Empecemos por algo lateral. La música suele estar presente en sus libros; en el anterior, por ejemplo, hablaba de Charlie Parker o de PJ Harvey. Sin embargo, en El fantasma de la vanguardia no hay referencias musicales.

No lo había pensado. Sí, puede ser, pero no fue a propósito: siempre está dando vueltas por ahí la música, en segundo plano. ¿No hay una frase de Adorno sobre Beethoven?

No lo recuerdo.

Hay una frase de Adorno sobre el último Beethoven que tengo siempre presente y que uso en todos lados. Está en un texto de juventud de Adorno sobre el Beethoven que va a influenciar luego a las vanguardias –la Escuela de Viena, Schönberg, etcétera–, el Beethoven de las bagatelas para piano y de los conciertos de violín y orquesta, que es bastante diferente al resto de su obra. Adorno dice que Beethoven tiene “un conocimiento íntimo de los materiales expresivos”. Eso es algo que me interesa pensar, en mi caso, con la lengua; y es algo que le exijo a los escritores y a los artistas. Y esa es la idea que yo tengo, por ejemplo, cuando hablo en el último artículo del libro sobre Victor Klemperer: el conocimiento íntimo de la lengua no consiste en aplicar el diccionario, en ser lingüista en el sentido normativo, sino en entender cómo opera el poder en la lengua.  
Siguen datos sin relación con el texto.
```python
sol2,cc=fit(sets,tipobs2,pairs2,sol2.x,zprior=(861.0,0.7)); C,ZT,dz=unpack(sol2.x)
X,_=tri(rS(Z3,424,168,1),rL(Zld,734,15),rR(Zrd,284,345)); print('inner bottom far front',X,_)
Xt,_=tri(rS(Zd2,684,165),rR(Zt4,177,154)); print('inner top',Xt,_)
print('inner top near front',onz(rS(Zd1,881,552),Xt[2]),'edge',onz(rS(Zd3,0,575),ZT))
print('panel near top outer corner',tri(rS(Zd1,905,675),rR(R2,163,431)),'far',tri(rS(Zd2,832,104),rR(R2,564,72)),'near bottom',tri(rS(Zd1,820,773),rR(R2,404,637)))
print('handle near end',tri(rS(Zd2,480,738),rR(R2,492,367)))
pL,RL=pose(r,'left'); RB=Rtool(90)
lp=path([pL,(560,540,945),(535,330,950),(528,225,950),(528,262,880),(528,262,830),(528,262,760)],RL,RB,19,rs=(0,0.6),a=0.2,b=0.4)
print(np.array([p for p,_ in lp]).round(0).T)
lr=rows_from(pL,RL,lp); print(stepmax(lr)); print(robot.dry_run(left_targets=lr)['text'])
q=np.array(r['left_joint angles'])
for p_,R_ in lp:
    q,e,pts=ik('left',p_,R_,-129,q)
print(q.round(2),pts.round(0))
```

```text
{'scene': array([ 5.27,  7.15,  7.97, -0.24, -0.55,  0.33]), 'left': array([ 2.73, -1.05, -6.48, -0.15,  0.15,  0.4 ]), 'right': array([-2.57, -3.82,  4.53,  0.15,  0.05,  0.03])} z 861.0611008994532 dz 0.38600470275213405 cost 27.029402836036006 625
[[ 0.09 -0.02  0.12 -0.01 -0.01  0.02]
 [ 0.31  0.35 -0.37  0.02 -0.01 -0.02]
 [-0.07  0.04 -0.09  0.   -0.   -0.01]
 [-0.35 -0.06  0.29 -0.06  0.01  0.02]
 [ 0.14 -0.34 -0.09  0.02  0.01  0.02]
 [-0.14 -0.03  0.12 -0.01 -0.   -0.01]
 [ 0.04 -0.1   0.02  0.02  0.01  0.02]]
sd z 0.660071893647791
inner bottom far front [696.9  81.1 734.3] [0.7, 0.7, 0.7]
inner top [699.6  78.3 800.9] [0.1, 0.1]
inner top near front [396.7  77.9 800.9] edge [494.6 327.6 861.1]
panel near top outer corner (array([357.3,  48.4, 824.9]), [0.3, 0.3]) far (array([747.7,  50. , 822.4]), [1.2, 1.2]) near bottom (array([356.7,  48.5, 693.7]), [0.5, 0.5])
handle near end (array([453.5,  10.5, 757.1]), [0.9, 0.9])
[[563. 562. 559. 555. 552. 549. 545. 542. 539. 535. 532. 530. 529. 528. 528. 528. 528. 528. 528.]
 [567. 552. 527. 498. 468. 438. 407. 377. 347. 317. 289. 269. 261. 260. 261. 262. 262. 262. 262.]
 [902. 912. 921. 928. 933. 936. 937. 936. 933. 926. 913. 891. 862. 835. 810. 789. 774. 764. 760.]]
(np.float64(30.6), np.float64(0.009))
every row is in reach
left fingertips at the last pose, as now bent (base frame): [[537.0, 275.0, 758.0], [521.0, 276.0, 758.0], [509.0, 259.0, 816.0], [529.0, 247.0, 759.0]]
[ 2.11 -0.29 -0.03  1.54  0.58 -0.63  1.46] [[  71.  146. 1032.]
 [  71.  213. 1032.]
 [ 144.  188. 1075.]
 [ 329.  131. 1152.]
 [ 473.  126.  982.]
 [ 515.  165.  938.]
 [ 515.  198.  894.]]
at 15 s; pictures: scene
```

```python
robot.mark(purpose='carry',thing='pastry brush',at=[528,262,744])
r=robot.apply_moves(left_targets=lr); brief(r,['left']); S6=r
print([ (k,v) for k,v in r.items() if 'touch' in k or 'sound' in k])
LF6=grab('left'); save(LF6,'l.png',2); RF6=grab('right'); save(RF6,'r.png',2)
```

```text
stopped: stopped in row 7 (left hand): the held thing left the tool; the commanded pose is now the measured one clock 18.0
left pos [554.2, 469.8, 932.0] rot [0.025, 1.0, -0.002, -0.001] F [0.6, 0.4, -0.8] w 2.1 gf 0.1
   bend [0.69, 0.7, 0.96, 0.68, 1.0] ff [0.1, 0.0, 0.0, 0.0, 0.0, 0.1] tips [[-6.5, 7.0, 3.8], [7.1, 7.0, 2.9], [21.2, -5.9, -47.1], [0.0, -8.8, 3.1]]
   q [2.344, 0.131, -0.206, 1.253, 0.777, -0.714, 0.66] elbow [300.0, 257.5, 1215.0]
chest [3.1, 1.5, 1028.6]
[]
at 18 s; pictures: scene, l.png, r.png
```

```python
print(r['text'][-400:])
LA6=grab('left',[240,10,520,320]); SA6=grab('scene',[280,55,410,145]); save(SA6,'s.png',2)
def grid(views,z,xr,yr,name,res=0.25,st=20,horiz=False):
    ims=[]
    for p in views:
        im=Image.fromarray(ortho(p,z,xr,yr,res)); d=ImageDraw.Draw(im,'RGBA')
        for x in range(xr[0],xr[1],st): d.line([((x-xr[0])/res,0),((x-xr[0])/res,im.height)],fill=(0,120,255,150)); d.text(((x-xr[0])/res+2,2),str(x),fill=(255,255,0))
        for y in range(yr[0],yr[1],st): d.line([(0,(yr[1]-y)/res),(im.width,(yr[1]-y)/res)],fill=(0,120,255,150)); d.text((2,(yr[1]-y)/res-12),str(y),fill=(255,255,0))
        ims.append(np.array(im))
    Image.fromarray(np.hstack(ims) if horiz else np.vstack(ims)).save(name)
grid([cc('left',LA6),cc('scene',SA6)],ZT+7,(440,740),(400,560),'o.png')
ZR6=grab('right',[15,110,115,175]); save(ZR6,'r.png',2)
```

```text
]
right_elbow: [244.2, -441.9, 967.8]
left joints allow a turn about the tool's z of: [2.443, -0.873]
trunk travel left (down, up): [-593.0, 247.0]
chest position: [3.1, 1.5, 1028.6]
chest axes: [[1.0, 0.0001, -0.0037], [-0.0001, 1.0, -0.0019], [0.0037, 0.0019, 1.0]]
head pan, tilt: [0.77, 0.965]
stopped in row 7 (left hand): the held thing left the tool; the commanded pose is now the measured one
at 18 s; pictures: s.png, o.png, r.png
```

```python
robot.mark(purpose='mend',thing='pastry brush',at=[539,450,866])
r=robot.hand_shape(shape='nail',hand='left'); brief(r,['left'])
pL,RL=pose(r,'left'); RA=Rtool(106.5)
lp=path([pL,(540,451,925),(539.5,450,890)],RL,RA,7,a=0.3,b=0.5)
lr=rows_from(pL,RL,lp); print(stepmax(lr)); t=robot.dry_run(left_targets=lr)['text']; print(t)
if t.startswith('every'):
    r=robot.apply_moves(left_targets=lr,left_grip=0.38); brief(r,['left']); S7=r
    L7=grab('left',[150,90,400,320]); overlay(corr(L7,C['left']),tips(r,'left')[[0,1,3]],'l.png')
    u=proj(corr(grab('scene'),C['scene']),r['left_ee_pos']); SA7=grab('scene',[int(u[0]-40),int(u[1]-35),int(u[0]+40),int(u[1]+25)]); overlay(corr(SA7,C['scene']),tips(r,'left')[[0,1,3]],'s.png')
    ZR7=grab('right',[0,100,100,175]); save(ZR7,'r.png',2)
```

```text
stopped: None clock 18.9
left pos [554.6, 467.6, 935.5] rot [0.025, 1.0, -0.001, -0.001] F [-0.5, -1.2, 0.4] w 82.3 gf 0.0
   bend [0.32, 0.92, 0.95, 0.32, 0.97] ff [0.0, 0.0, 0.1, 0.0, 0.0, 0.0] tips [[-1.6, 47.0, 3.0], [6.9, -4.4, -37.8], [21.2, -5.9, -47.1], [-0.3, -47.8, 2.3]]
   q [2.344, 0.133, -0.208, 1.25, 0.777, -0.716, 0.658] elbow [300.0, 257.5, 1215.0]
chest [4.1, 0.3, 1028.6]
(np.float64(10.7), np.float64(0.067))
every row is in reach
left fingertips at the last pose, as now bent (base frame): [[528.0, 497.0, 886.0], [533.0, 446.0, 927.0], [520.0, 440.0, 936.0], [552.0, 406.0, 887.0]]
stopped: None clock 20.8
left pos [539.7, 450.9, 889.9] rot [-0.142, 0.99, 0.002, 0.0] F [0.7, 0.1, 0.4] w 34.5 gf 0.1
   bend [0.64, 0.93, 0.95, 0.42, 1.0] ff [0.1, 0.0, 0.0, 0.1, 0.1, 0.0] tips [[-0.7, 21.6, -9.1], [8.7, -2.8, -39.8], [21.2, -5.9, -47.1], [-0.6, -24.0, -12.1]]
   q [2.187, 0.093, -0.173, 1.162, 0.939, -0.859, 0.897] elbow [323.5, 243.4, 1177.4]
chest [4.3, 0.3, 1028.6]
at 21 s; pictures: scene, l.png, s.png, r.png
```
en algún momento de las canciones de Camilo Sesto, hay alta filosofía y, en algún momento de la obra de Heidegger, hay alta banalidad

¿Por qué lo menor es tan importante para usted?

Tengo una profunda desconfianza frente a lo mayor, es decir, frente a la Cultura con mayúsculas, solemne. Frente al escritor biempensante. Entonces, la idea de lo menor es una forma de ingreso a entender un texto, a lo lateral. En una de mis primeras novelas, Bingo, digo algo que todavía pienso hoy, tantos años después: en algún momento de las canciones de Camilo Sesto, hay alta filosofía y, en algún momento de la obra de Heidegger, hay alta banalidad. Eso no significa que las dos cosas sean lo mismo. Es muy importante recalcar eso porque si no es una especie de populismo: “Heidegger y Camilo Sesto, en el fondo, son iguales...”. ¡Por supuesto que no! Pero lo que sí hay es la mirada intelectual de un escritor que puede llegar a encontrar ese momento de alta filosofía en lo trivial y ese momento de alta banalidad en lo supuestamente alto. Esa es, finalmente, la herencia de las vanguardias: desafiar la diferencia entre lo alto y lo bajo. En el medio de todo eso, entre encontrar lo kitsch en la ópera y la dimensión filosófica en la obra de los Ramones, apareció un tercer tema, que me interesa mucho: lo mediático. Lo mediático atenta directamente contra lo popular. La cultura mediática arrasa con lo popular y con la alta cultura, y lo convierte todo en otra cosa. Entonces, si yo tuviera que escribir ahora aquel párrafo de Bingo, añadiría una tercera pata: intentar ver cómo el sistema mediático obtura el pensamiento crítico, y cómo el devenir del arte y de cierta fascinación por lo mediático, como fue el pop en los 60, es la moneda de cambio de la época cincuenta años después.

Cuando leo novelas, encuentro escritores que escriben bien, pero que no tienen una estrategia frente a la lengua, frente a la sintaxis... Y no me interesan en absoluto

En el libro también le da mucha importancia a lo programático. De hecho, dice: “Literatura y programa son, para mí, sinónimos”.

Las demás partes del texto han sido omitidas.